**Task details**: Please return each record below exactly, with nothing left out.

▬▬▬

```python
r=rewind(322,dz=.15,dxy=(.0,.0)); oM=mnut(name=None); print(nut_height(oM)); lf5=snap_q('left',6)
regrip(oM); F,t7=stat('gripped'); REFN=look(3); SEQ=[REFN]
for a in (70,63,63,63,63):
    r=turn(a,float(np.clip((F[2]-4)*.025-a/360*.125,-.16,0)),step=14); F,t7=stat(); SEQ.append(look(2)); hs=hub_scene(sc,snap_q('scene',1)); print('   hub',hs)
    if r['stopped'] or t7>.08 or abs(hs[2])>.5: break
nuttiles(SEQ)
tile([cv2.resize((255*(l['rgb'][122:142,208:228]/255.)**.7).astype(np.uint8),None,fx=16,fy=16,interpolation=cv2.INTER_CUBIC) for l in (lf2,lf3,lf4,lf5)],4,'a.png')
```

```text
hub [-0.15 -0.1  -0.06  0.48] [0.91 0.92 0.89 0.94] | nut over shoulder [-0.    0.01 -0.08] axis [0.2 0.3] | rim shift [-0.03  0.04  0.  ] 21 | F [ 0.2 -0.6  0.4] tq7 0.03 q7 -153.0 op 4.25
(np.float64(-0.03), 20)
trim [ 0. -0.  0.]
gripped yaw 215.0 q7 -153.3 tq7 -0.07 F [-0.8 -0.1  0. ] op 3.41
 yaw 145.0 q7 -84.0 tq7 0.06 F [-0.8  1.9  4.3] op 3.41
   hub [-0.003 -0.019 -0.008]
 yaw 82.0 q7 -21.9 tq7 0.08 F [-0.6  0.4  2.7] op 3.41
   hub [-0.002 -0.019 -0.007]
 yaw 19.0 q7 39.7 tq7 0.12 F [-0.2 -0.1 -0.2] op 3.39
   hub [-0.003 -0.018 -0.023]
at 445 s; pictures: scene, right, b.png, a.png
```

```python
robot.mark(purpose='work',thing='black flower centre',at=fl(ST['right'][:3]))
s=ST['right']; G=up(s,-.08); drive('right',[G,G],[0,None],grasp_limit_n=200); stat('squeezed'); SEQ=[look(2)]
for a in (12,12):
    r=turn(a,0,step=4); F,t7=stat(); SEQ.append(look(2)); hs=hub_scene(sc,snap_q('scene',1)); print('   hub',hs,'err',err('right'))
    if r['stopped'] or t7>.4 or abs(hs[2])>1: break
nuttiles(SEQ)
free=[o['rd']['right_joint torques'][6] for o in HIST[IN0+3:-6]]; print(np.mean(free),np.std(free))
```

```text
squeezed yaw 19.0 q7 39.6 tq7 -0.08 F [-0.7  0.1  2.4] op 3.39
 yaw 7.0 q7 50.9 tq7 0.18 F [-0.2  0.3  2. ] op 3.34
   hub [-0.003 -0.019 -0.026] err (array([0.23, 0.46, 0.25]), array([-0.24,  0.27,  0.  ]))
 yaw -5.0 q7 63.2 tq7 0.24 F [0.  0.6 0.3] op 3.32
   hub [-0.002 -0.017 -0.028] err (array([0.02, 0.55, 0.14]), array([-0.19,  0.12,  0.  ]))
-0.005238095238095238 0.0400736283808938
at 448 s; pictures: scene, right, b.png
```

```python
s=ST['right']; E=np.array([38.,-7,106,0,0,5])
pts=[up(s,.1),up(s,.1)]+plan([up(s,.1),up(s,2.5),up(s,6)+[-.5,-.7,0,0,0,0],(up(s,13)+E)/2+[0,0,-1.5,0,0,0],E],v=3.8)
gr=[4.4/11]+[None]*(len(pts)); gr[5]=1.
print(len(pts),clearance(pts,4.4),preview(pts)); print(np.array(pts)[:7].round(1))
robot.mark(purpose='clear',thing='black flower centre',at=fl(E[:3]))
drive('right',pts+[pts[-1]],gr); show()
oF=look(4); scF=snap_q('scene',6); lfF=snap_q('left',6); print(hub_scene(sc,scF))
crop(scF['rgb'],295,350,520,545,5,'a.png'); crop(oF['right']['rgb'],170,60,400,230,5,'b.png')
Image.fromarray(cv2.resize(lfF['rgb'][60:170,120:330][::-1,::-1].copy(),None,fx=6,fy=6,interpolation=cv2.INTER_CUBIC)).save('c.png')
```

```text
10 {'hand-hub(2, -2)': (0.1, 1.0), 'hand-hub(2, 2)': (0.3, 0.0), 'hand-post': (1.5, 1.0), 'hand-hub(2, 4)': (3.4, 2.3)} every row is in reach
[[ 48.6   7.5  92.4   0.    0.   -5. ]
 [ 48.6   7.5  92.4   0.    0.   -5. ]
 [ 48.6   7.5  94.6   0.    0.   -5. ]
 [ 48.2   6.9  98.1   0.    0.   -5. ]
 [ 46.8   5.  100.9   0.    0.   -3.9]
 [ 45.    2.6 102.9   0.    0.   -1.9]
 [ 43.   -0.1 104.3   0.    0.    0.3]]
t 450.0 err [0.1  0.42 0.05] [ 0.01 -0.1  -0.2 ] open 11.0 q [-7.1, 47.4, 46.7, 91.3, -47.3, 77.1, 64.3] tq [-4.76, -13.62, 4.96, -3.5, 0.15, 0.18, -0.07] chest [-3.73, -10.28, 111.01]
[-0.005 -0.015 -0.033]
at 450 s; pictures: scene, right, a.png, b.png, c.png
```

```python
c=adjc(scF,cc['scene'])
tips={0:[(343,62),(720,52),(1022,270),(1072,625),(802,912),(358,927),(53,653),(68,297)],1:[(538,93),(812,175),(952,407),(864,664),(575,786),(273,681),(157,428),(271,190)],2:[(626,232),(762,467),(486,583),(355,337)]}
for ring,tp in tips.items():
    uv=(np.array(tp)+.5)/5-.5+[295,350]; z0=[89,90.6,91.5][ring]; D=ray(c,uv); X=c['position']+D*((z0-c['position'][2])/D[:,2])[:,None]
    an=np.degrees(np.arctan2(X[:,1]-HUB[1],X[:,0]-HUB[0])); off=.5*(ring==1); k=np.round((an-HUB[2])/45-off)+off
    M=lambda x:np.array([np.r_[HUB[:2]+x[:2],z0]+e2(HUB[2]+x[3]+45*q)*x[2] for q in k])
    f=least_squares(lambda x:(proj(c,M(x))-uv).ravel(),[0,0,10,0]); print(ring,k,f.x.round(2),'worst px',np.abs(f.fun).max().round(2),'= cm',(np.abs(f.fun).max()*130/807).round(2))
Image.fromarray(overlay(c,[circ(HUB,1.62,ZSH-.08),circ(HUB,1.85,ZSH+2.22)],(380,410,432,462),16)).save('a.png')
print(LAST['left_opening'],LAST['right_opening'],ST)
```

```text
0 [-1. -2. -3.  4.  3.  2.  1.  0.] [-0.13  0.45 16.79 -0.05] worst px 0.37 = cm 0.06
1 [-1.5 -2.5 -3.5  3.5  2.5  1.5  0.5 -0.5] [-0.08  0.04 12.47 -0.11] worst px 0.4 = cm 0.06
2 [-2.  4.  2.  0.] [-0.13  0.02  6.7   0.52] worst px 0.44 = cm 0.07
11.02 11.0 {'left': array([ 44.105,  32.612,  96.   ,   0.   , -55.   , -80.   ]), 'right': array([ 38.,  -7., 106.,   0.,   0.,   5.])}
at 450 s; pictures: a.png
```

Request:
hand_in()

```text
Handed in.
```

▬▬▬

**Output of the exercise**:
```python
r=rewind(322,dz=.15,dxy=(.0,.0)); oM=mnut(name=None); print(nut_height(oM)); lf5=snap_q('left',6)
regrip(oM); F,t7=stat('gripped'); REFN=look(3); SEQ=[REFN]
for a in (70,63,63,63,63):
    r=turn(a,float(np.clip((F[2]-4)*.025-a/360*.125,-.16,0)),step=14); F,t7=stat(); SEQ.append(look(2)); hs=hub_scene(sc,snap_q('scene',1)); print('   hub',hs)
    if r['stopped'] or t7>.08 or abs(hs[2])>.5: break
nuttiles(SEQ)
tile([cv2.resize((255*(l['rgb'][122:142,208:228]/255.)**.7).astype(np.uint8),None,fx=16,fy=16,interpolation=cv2.INTER_CUBIC) for l in (lf2,lf3,lf4,lf5)],4,'a.png')
```

```text
hub [-0.15 -0.1  -0.06  0.48] [0.91 0.92 0.89 0.94] | nut over shoulder [-0.    0.01 -0.08] axis [0.2 0.3] | rim shift [-0.03  0.04  0.  ] 21 | F [ 0.2 -0.6  0.4] tq7 0.03 q7 -153.0 op 4.25
(np.float64(-0.03), 20)
trim [ 0. -0.  0.]
gripped yaw 215.0 q7 -153.3 tq7 -0.07 F [-0.8 -0.1  0. ] op 3.41
 yaw 145.0 q7 -84.0 tq7 0.06 F [-0.8  1.9  4.3] op 3.41
   hub [-0.003 -0.019 -0.008]
 yaw 82.0 q7 -21.9 tq7 0.08 F [-0.6  0.4  2.7] op 3.41
   hub [-0.002 -0.019 -0.007]
 yaw 19.0 q7 39.7 tq7 0.12 F [-0.2 -0.1 -0.2] op 3.39
   hub [-0.003 -0.018 -0.023]
at 445 s; pictures: scene, right, b.png, a.png
```

```python
robot.mark(purpose='work',thing='black flower centre',at=fl(ST['right'][:3]))
s=ST['right']; G=up(s,-.08); drive('right',[G,G],[0,None],grasp_limit_n=200); stat('squeezed'); SEQ=[look(2)]
for a in (12,12):
    r=turn(a,0,step=4); F,t7=stat(); SEQ.append(look(2)); hs=hub_scene(sc,snap_q('scene',1)); print('   hub',hs,'err',err('right'))
    if r['stopped'] or t7>.4 or abs(hs[2])>1: break
nuttiles(SEQ)
free=[o['rd']['right_joint torques'][6] for o in HIST[IN0+3:-6]]; print(np.mean(free),np.std(free))
```

```text
squeezed yaw 19.0 q7 39.6 tq7 -0.08 F [-0.7  0.1  2.4] op 3.39
 yaw 7.0 q7 50.9 tq7 0.18 F [-0.2  0.3  2. ] op 3.34
   hub [-0.003 -0.019 -0.026] err (array([0.23, 0.46, 0.25]), array([-0.24,  0.27,  0.  ]))
 yaw -5.0 q7 63.2 tq7 0.24 F [0.  0.6 0.3] op 3.32
   hub [-0.002 -0.017 -0.028] err (array([0.02, 0.55, 0.14]), array([-0.19,  0.12,  0.  ]))
-0.005238095238095238 0.0400736283808938
at 448 s; pictures: scene, right, b.png
```

```python
s=ST['right']; E=np.array([38.,-7,106,0,0,5])
pts=[up(s,.1),up(s,.1)]+plan([up(s,.1),up(s,2.5),up(s,6)+[-.5,-.7,0,0,0,0],(up(s,13)+E)/2+[0,0,-1.5,0,0,0],E],v=3.8)
gr=[4.4/11]+[None]*(len(pts)); gr[5]=1.
print(len(pts),clearance(pts,4.4),preview(pts)); print(np.array(pts)[:7].round(1))
robot.mark(purpose='clear',thing='black flower centre',at=fl(E[:3]))
drive('right',pts+[pts[-1]],gr); show()
oF=look(4); scF=snap_q('scene',6); lfF=snap_q('left',6); print(hub_scene(sc,scF))
crop(scF['rgb'],295,350,520,545,5,'a.png'); crop(oF['right']['rgb'],170,60,400,230,5,'b.png')
Image.fromarray(cv2.resize(lfF['rgb'][60:170,120:330][::-1,::-1].copy(),None,fx=6,fy=6,interpolation=cv2.INTER_CUBIC)).save('c.png')
```

```text
10 {'hand-hub(2, -2)': (0.1, 1.0), 'hand-hub(2, 2)': (0.3, 0.0), 'hand-post': (1.5, 1.0), 'hand-hub(2, 4)': (3.4, 2.3)} every row is in reach
[[ 48.6   7.5  92.4   0.    0.   -5. ]
 [ 48.6   7.5  92.4   0.    0.   -5. ]
 [ 48.6   7.5  94.6   0.    0.   -5. ]
 [ 48.2   6.9  98.1   0.    0.   -5. ]
 [ 46.8   5.  100.9   0.    0.   -3.9]
 [ 45.    2.6 102.9   0.    0.   -1.9]
 [ 43.   -0.1 104.3   0.    0.    0.3]]
t 450.0 err [0.1  0.42 0.05] [ 0.01 -0.1  -0.2 ] open 11.0 q [-7.1, 47.4, 46.7, 91.3, -47.3, 77.1, 64.3] tq [-4.76, -13.62, 4.96, -3.5, 0.15, 0.18, -0.07] chest [-3.73, -10.28, 111.01]
[-0.005 -0.015 -0.033]
at 450 s; pictures: scene, right, a.png, b.png, c.png
```

```python
c=adjc(scF,cc['scene'])
tips={0:[(343,62),(720,52),(1022,270),(1072,625),(802,912),(358,927),(53,653),(68,297)],1:[(538,93),(812,175),(952,407),(864,664),(575,786),(273,681),(157,428),(271,190)],2:[(626,232),(762,467),(486,583),(355,337)]}
for ring,tp in tips.items():
    uv=(np.array(tp)+.5)/5-.5+[295,350]; z0=[89,90.6,91.5][ring]; D=ray(c,uv); X=c['position']+D*((z0-c['position'][2])/D[:,2])[:,None]
    an=np.degrees(np.arctan2(X[:,1]-HUB[1],X[:,0]-HUB[0])); off=.5*(ring==1); k=np.round((an-HUB[2])/45-off)+off
    M=lambda x:np.array([np.r_[HUB[:2]+x[:2],z0]+e2(HUB[2]+x[3]+45*q)*x[2] for q in k])
    f=least_squares(lambda x:(proj(c,M(x))-uv).ravel(),[0,0,10,0]); print(ring,k,f.x.round(2),'worst px',np.abs(f.fun).max().round(2),'= cm',(np.abs(f.fun).max()*130/807).round(2))
Image.fromarray(overlay(c,[circ(HUB,1.62,ZSH-.08),circ(HUB,1.85,ZSH+2.22)],(380,410,432,462),16)).save('a.png')
print(LAST['left_opening'],LAST['right_opening'],ST)
```

```text
0 [-1. -2. -3.  4.  3.  2.  1.  0.] [-0.13  0.45 16.79 -0.05] worst px 0.37 = cm 0.06
1 [-1.5 -2.5 -3.5  3.5  2.5  1.5  0.5 -0.5] [-0.08  0.04 12.47 -0.11] worst px 0.4 = cm 0.06
2 [-2.  4.  2.  0.] [-0.13  0.02  6.7   0.52] worst px 0.44 = cm 0.07
11.02 11.0 {'left': array([ 44.105,  32.612,  96.   ,   0.   , -55.   , -80.   ]), 'right': array([ 38.,  -7., 106.,   0.,   0.,   5.])}
at 450 s; pictures: a.png
```

Request:
hand_in()

```text
Handed in.
```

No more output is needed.